Та выглянула из калитки:

— Что, один не перекричишь, подмога нужна? — Да увидела распластанную в грязной луже мать, тоже ото­ропела: — Господи, не померла ли она?

 Дуня померла. Ее перенесли в избу, а ребятишек, в том числе Ваську, спровадили к соседям. Бабку внуки увидели лишь на другой день уже в гробу, — обмытую, во все новое обряженную, в последний путь собранную. Младшие вну ки таращились, не узнавая в смирной, безмолвной старухе свою беспокойную бабку. Ваське тоже не верилось, что эта благообразная пожилая женщина со спокойно закрытыми глазами, с безработно сложенными на груди руками есть ее бабка Дуня, и что она уже никогда не встанет, не закри­чит. Разве так бывает: вчера мыла пол, ругалась, а сегодня ее закопают в землю, и — словно она на свете не жила?

За компанию со всеми плакала, но происходящее вос­принималось, как через экран телевизора — отодвинуто. Про младших детей Анна сказала: рано еще им сердце надрывать. Их на кладбище не взяли, и Ваське было при­казано с ними дома остаться. На поминках всех детей усадили в сторонке, за другой стол. А в печально-хмель­ном застолье взрослых слышались охи и вздохи, хвалили бабку Дуню соседи и взвывала Анна:

— Маменька родимая, да на кого же ты меня вспокинула, ведь я жила за твоей спиной, как за каменной стеной!

Михаил отправлял в себя рюмку за рюмкой, удивленно восклицал:

  • Гли-те, не пьянею!
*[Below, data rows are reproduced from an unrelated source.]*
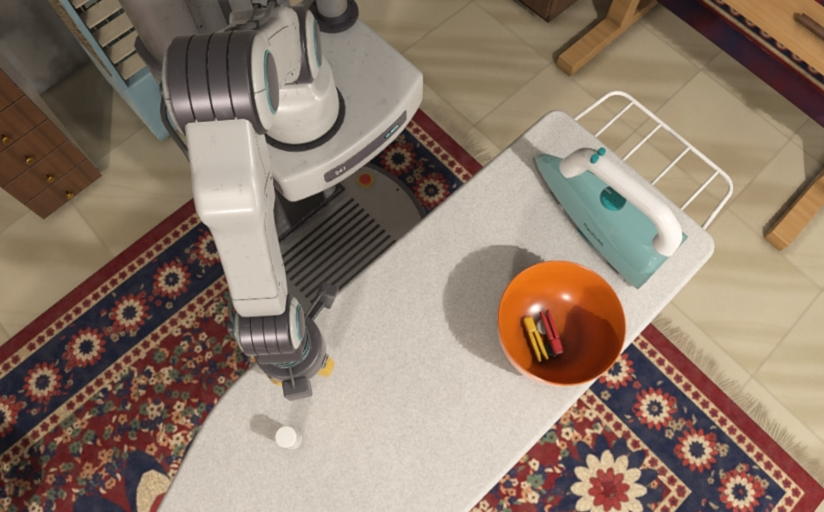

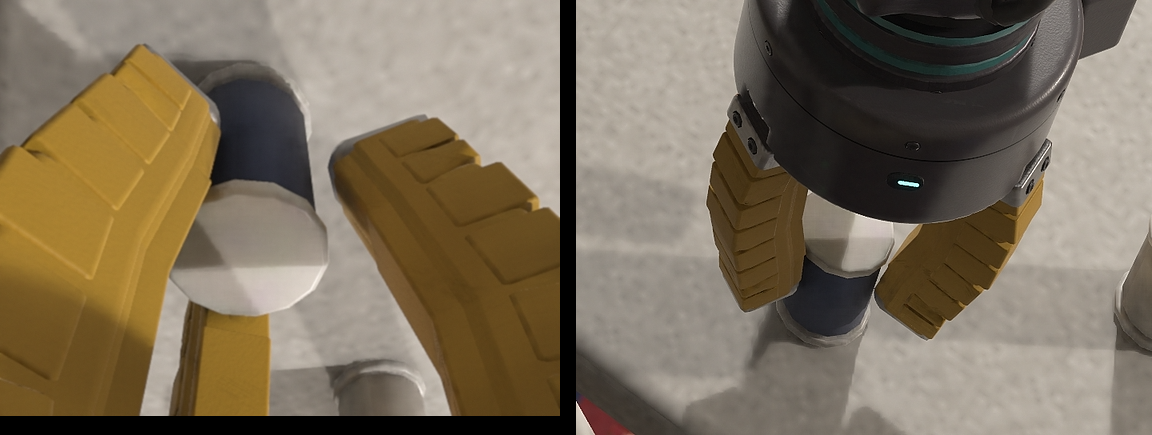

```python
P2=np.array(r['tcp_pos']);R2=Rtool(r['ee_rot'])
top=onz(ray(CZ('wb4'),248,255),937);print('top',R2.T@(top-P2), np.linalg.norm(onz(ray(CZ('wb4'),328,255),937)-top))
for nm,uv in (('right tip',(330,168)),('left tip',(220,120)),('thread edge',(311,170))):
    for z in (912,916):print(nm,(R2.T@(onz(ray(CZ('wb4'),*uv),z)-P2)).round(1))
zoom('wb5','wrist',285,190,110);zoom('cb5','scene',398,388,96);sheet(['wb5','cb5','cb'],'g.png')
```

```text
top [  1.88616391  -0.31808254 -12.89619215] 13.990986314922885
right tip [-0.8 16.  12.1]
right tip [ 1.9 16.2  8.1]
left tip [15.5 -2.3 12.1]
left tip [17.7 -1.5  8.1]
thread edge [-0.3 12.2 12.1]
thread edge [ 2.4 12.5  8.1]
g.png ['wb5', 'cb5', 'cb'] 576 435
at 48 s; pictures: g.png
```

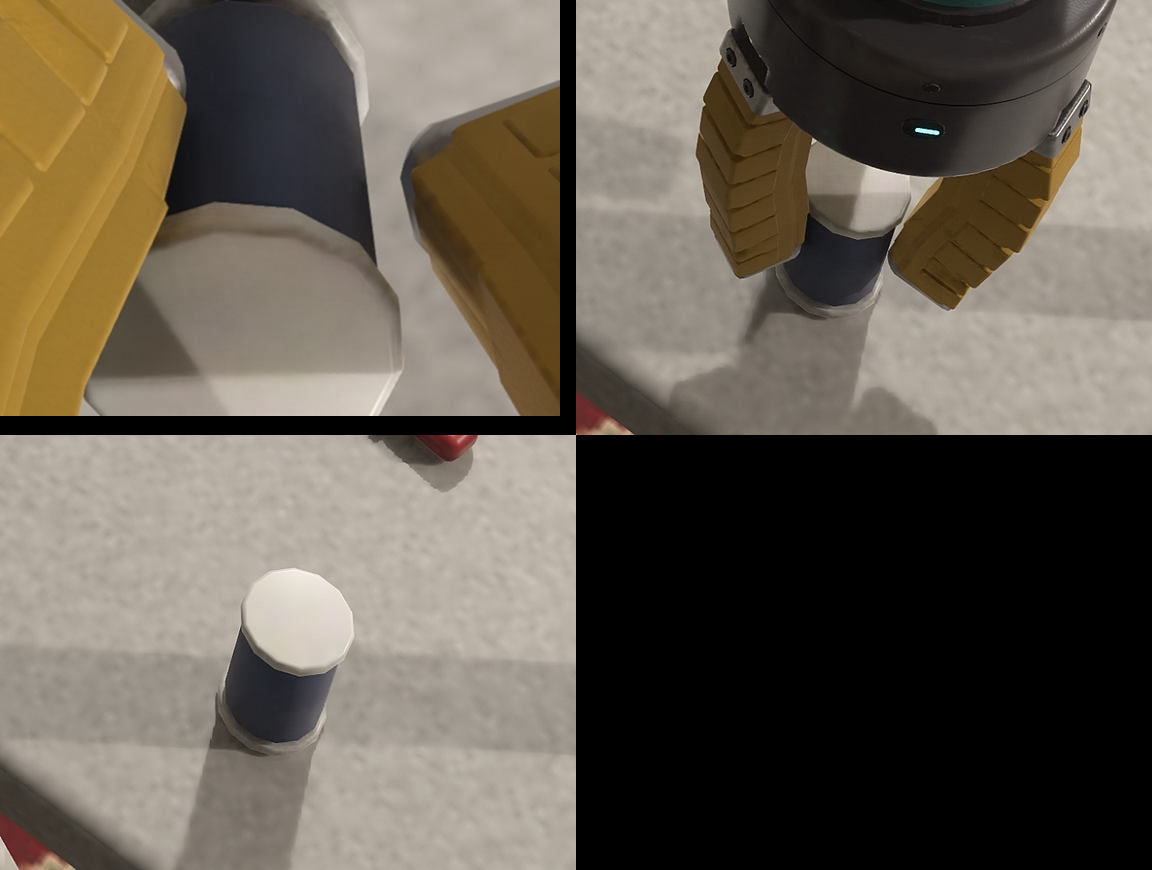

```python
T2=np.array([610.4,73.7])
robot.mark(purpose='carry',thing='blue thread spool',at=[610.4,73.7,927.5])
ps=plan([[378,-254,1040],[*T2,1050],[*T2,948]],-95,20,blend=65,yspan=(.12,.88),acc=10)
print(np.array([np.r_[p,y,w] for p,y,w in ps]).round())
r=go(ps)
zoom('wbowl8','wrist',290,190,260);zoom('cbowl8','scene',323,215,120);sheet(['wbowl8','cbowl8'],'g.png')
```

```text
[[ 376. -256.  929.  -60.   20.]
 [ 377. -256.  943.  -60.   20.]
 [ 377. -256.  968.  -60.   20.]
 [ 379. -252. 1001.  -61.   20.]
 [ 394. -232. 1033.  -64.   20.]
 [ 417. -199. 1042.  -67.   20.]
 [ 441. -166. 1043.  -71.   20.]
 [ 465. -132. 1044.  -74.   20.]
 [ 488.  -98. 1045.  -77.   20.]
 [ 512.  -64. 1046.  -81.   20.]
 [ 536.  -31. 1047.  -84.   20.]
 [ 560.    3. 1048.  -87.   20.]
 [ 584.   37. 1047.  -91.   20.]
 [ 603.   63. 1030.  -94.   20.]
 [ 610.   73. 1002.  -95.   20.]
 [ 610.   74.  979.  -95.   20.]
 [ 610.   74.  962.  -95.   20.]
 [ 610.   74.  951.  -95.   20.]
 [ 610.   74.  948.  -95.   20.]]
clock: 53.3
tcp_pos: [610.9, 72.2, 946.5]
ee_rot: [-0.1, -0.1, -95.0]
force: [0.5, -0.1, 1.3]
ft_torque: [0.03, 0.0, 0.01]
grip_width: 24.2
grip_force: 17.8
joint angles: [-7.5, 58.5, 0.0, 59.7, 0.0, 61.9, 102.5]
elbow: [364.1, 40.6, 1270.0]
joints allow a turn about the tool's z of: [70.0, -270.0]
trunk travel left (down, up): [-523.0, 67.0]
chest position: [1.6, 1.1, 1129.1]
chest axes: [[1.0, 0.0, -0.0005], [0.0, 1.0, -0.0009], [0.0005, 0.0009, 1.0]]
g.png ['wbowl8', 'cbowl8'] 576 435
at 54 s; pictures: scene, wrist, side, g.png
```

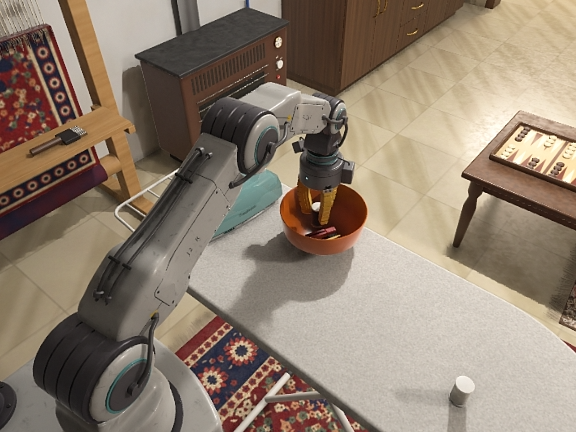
Да разве зальешь вином такое горе? Ведь, бывало, услышу это «Емеля-пустомеля», так душа обмякнет, — будто мать родная пожурила!
  • Легкой смертью померла, — завидовали соседи. — Сама не намучилась, вас, родственников, не намучила, —так помирают праведники!

Оказалось, столько всякого хорошего было в бабке Дуне! Но отчего же не говорили ей этого, когда живой была?
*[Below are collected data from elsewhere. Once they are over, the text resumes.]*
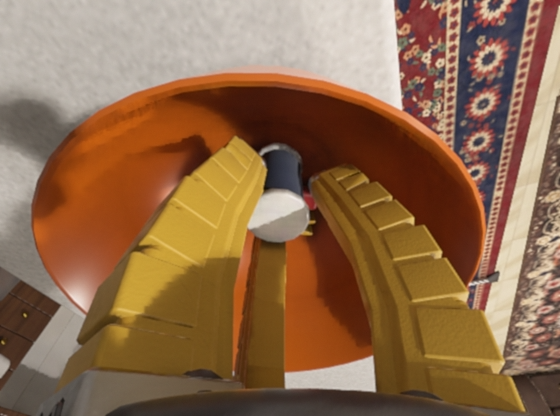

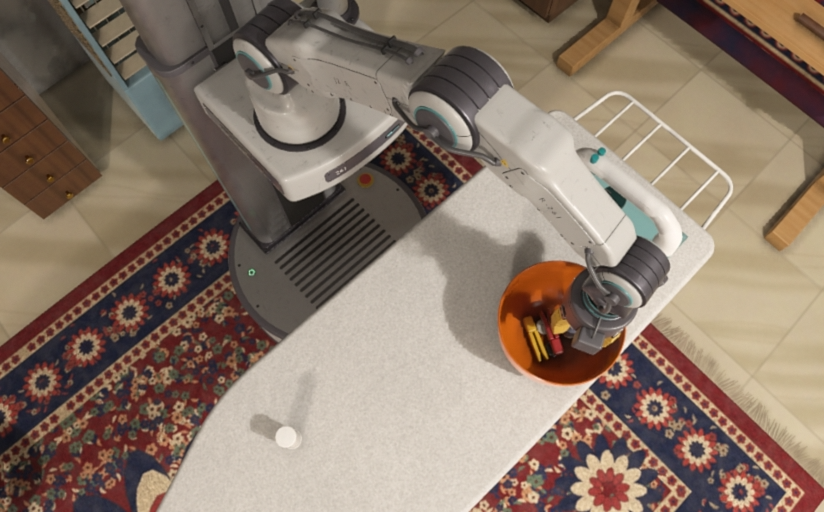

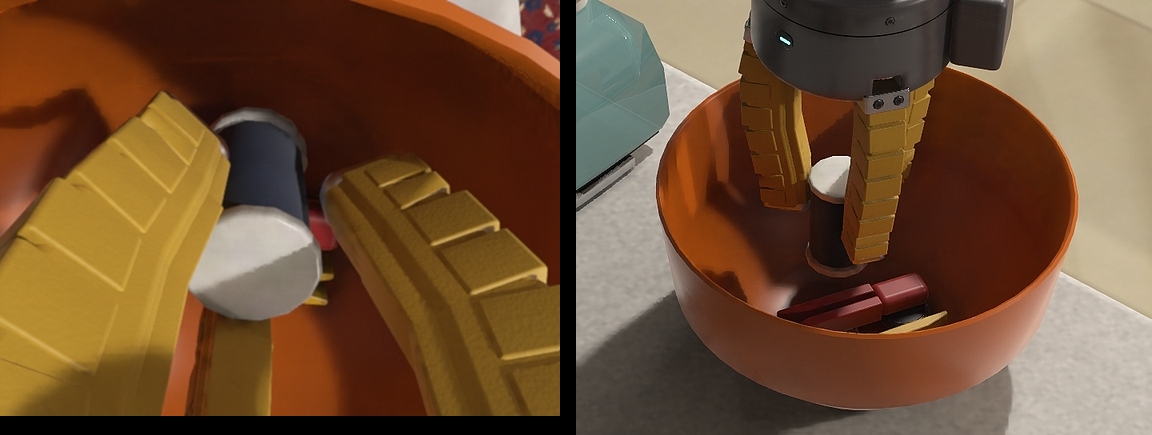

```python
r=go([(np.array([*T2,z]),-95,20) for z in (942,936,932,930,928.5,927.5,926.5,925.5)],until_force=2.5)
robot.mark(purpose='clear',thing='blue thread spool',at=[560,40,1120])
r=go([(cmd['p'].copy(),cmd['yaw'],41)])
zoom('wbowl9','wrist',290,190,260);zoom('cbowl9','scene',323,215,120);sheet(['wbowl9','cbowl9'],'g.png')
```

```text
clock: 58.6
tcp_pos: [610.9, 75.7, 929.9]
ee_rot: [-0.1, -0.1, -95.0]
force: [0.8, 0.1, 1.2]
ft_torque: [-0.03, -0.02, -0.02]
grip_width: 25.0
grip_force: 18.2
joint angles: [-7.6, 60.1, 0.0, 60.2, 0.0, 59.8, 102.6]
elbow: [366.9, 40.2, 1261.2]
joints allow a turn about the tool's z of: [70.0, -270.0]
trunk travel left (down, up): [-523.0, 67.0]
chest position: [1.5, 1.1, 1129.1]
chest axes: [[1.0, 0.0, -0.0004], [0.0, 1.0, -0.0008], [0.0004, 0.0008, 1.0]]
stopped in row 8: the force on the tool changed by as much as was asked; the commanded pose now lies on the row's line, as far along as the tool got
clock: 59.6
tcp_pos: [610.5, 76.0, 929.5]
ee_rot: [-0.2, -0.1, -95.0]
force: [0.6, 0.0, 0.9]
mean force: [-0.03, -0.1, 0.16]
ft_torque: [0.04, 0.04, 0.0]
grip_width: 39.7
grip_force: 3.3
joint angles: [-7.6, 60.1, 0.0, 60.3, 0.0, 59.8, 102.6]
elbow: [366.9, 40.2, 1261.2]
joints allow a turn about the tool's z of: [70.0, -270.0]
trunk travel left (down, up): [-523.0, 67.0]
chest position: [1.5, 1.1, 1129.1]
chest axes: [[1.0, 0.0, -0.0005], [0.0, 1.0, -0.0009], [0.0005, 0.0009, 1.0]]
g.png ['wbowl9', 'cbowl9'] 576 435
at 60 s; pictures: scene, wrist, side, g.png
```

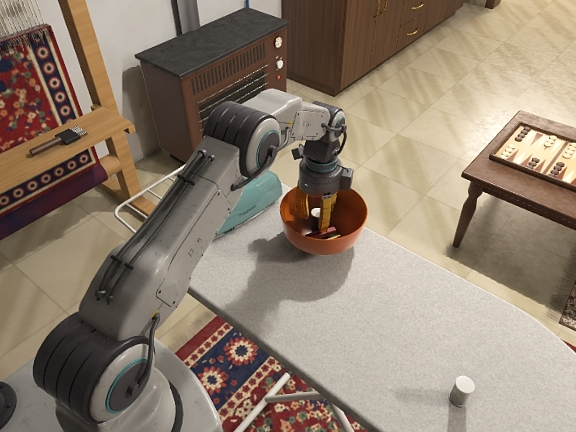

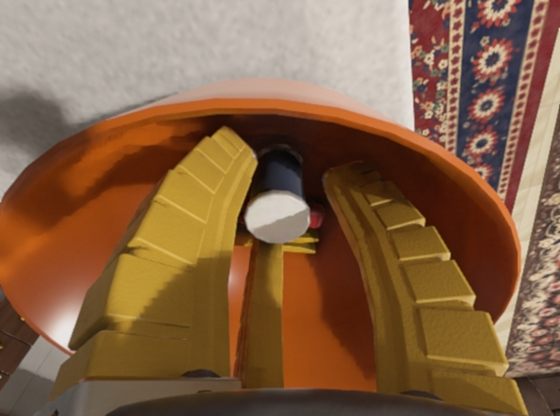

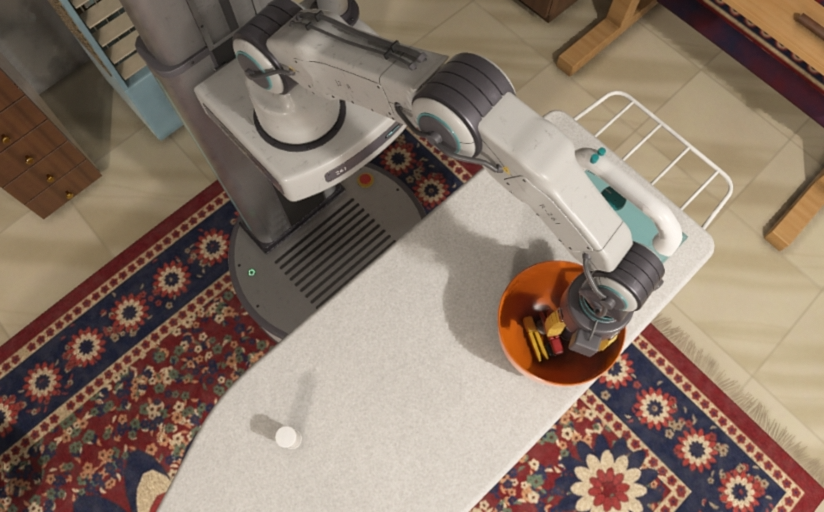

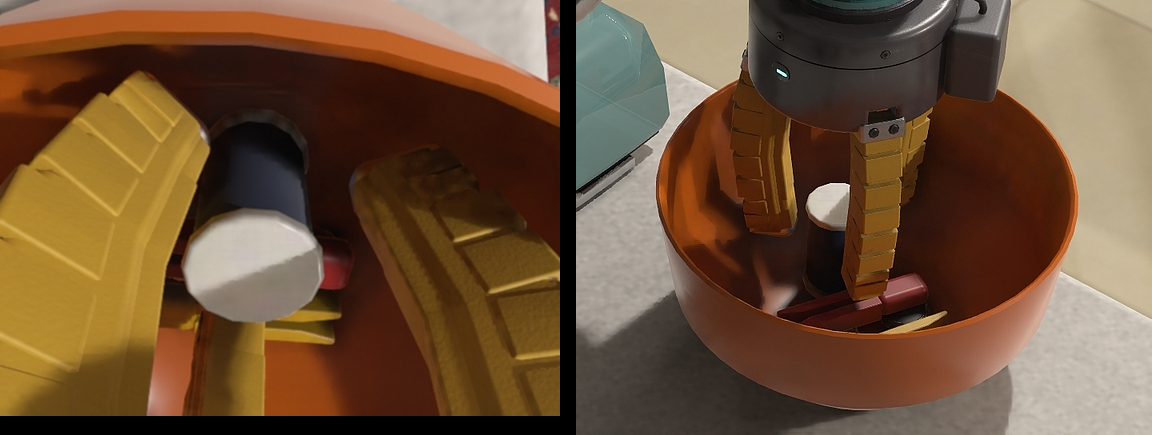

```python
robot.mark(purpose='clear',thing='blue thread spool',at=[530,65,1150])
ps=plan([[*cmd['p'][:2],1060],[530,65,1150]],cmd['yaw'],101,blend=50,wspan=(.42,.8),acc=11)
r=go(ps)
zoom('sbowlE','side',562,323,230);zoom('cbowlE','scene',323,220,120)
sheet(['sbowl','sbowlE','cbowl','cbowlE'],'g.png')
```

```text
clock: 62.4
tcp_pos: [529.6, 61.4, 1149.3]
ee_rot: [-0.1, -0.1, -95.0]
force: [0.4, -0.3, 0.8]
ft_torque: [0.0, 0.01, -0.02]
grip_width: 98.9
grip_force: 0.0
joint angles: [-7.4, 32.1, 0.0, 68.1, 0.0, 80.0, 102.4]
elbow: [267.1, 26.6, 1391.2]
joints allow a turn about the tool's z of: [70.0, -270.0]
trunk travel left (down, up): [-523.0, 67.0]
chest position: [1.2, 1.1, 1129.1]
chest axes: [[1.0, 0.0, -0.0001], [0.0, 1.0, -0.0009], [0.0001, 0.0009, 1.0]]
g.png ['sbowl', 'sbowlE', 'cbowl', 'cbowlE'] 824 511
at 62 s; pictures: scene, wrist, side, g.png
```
Глядела Васька на убивающуюся родню, на сочувствую­щих соседей, и речи, плачи их казались придуманной игрой. Участвовать в этой игре не хотелось.
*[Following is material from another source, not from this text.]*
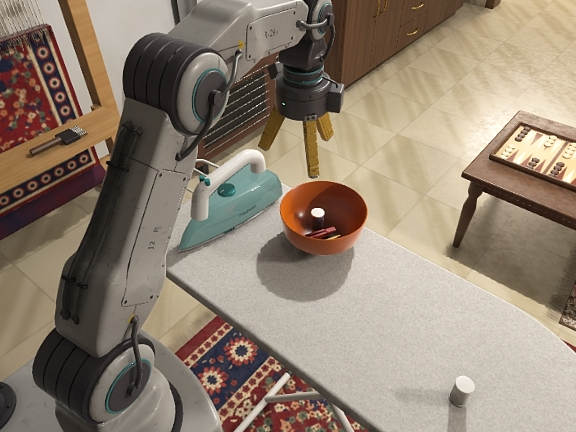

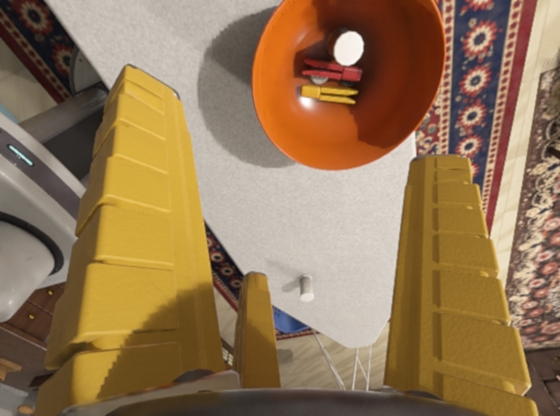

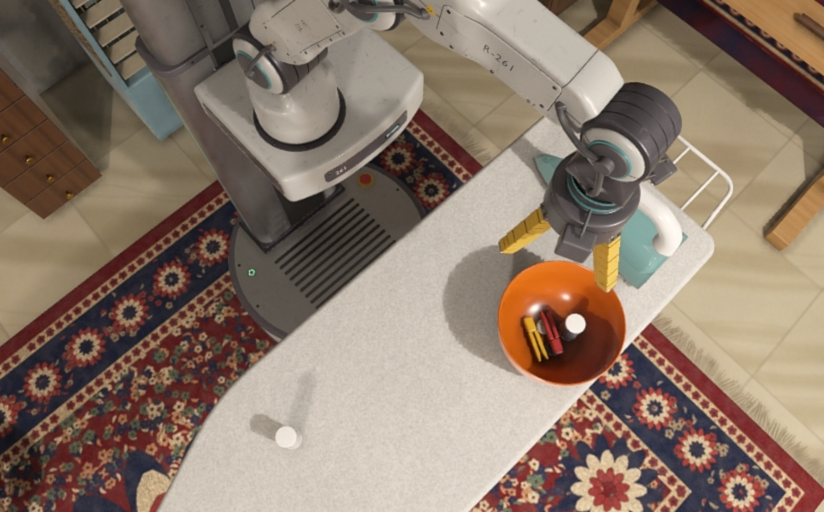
Встала Васька из-за стола, ушла в кухню. Здесь на баб­киной кровати лежала ее сносу не имеющая одежонка: кофта, юбка… Васька повязала голову когда-то бывшей розовой косынкой, повязала под мышки бабкин фартук. Анна заглянула на кухню, изумилась:

  • Васька, ты чего ради так прибарахлилась?
  • Василиса я! — сказала дочь.

Взяла ведро и отправилась в стайку доить корову.